A deputada federal Júlia Pedroso Zanatta (PL-SC) publicou essa foto em todas as suas redes sociais e acrescentou: “Não podemos baixar a guarda”. A imagem da morte se define como mãe, esposa, advogada e jornalista e o recurso à guirlanda é recorrente em suas aparições públicas a ponto de ter se tornado uma marca, para quem não reste dúvida: é também possível parir a morte. A foto é em tudo contraditória: anuncia a vida, mas exalta a morte; anuncia a paz, mas propaga o ódio. Qual a gratificação emocional, pulsional ou econômica envolvida na exibição de uma imagem tão horrenda?

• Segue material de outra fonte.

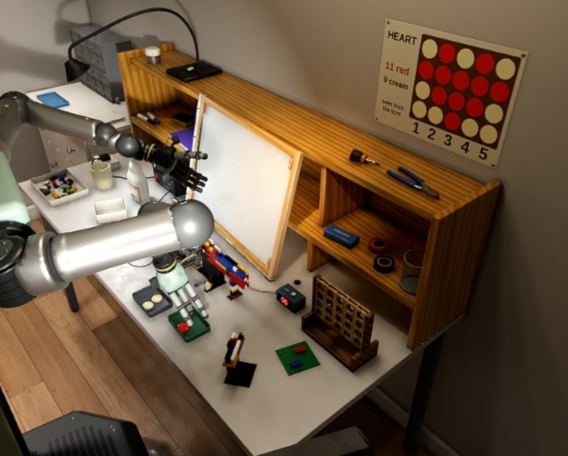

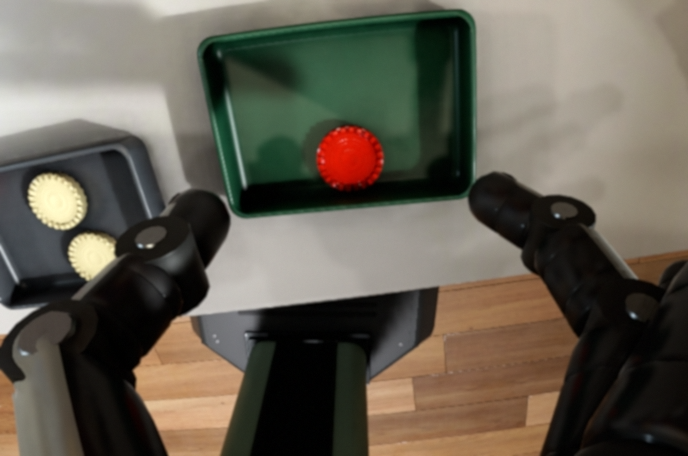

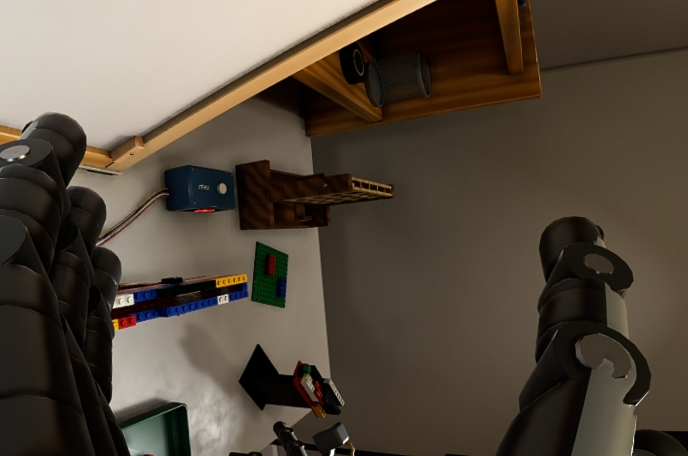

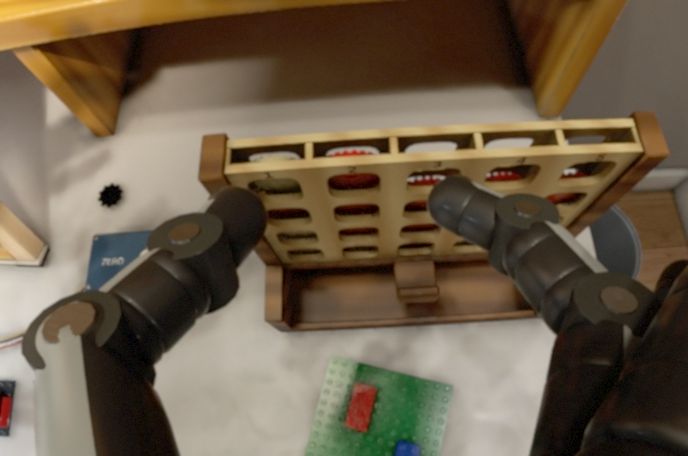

O retrato não deixa espaço para o futuro. Não há futuro na morte. Não deixa espaço para a esperança de uma convivência pacífica. Não considera a política como a nossa capacidade, muito humana, de tornar o necessário desejável. Ela emite apenas um recado, que alimenta o ódio: se depender de mim, vou matar você! A pergunta que precisamos responder, urgentemente, é: pode haver espaço na esfera pública, na política, para gente que se expressa assim? O desejo de morte pode ser usado como liberdade de expressão? Será possivel voltarmos a construir uma convivência social minimante respeitosa com tal exaltação da morte e da violência se disseminando em nosso estado?

Julia Pedroso Zanatta-Morte, não passará!

*Adriano Luiz Duarte é professor de história na Universidade Federal de Santa Catarina (UFSC).